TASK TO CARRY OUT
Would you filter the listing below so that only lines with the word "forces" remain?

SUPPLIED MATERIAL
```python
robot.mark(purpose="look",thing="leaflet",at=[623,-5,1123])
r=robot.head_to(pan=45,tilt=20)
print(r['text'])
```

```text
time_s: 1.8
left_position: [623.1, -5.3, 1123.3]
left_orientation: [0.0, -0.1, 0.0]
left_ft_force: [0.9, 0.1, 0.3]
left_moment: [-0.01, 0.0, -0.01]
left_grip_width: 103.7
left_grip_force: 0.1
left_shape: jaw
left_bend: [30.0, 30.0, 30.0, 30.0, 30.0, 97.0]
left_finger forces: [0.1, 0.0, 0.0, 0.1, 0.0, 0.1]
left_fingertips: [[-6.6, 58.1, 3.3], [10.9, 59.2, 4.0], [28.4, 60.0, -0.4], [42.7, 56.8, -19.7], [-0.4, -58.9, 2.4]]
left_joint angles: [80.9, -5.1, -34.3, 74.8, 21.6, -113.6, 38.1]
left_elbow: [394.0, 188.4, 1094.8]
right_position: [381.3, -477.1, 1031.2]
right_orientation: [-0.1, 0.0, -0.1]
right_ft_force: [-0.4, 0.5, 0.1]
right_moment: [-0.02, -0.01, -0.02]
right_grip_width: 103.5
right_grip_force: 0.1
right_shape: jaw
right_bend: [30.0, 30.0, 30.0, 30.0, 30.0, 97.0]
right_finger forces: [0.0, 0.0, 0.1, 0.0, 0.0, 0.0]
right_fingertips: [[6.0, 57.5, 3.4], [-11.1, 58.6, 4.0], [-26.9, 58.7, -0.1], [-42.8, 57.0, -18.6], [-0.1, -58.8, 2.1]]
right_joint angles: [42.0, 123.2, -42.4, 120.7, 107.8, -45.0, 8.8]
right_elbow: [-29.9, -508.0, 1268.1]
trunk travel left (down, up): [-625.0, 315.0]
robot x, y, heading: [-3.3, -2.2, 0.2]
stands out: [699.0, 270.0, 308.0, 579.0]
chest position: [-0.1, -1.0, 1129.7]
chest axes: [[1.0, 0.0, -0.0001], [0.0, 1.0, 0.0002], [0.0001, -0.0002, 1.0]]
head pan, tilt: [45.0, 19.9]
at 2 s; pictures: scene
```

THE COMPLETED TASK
left_finger forces: [0.1, 0.0, 0.0, 0.1, 0.0, 0.1]
right_finger forces: [0.0, 0.0, 0.1, 0.0, 0.0, 0.0]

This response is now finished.